Widtsoe's stated his findings carefully: He expressed concern that farmers were blaming all of their problems on airborne pollutants, while other factors contributed to the crop failures. He had determined, however, that the sulfur dioxide problem was real, particularly in areas that received direct smoke contact. The farmers demanded a complete and immediate stop to the pollution; when smelting company officials asked for time to study and mitigate the problem, arbitration efforts broke down. The farmers took their grievances to federal court.

A number of cases were filed, but the one with the greatest impact was James Godfrey et al. v. American Smelting and Refining Company et al. Taking a leaf from labor organizers, the farmers had united behind this case involving 419 farmers and five different smelters.
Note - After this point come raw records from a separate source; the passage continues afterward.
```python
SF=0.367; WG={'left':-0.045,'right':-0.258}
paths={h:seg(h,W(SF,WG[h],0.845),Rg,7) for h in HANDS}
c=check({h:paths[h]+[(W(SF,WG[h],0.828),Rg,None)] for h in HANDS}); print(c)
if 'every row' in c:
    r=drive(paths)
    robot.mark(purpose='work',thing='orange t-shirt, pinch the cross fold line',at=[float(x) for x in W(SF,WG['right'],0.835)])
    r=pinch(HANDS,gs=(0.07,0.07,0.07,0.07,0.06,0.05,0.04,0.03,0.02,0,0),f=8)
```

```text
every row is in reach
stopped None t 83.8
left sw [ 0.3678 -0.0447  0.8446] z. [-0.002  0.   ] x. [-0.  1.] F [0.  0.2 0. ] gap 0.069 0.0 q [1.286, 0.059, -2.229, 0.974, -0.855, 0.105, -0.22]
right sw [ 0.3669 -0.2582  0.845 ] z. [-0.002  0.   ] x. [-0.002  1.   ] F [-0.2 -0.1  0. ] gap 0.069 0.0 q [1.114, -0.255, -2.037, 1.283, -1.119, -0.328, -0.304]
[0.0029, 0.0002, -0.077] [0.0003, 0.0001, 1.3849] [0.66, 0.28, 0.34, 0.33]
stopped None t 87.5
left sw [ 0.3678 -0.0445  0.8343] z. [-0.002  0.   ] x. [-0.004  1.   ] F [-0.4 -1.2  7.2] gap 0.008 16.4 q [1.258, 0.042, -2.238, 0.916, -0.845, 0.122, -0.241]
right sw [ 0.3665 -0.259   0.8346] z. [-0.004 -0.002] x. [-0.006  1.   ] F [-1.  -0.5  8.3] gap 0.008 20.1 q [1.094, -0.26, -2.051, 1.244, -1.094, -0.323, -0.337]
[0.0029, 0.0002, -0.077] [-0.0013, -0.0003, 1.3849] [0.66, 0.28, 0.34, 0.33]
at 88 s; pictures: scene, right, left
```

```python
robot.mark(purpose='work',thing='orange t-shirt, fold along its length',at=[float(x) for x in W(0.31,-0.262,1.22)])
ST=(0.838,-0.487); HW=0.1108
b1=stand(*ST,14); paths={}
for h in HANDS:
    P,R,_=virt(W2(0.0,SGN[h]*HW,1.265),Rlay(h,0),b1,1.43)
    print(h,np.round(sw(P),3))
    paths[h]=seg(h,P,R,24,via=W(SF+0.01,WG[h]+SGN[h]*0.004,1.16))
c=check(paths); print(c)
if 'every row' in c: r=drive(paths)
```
Federal Judge John A. Marshall ruled for the farmers, granting an injunction requiring that the smelters process ore with no more than 10 percent sulfur content. Smelters failing or refusing to meet that standard would be permanently enjoined from operation. All but one company chose to close or move their operations. American Smelting and Refining paid the farmers $60,000 compensation to allow its continued operation.

While farmers celebrated their victory, others in the community were incensed. The smelting business had provided many jobs, and now many Salt Lake Valley residents were unemployed. In the ensuing decades farmers would realize that they were losing ground in the long run. Utah's rapidly growing population filled the Wasatch Front communities and turned farmland into housing developments. Simultaneously, a variety of industries moved into former farm areas as well.

Sources: Leonard J. Arrington and Thomas G. Alexander, A Dependent Commonwealth: Utah's Economy from Statehood to the Great Depression, edited and with an introduction by Dean L. May (Provo: Brigham Young University Press, 1974); John E. Lamborn and Charles S. Peterson, "The Substance of the Land: Agriculture vs. Industry in the Smelter Cases of 1904 and 1906," Utah Historical Quarterly 53 (Fall 1985): 308-25.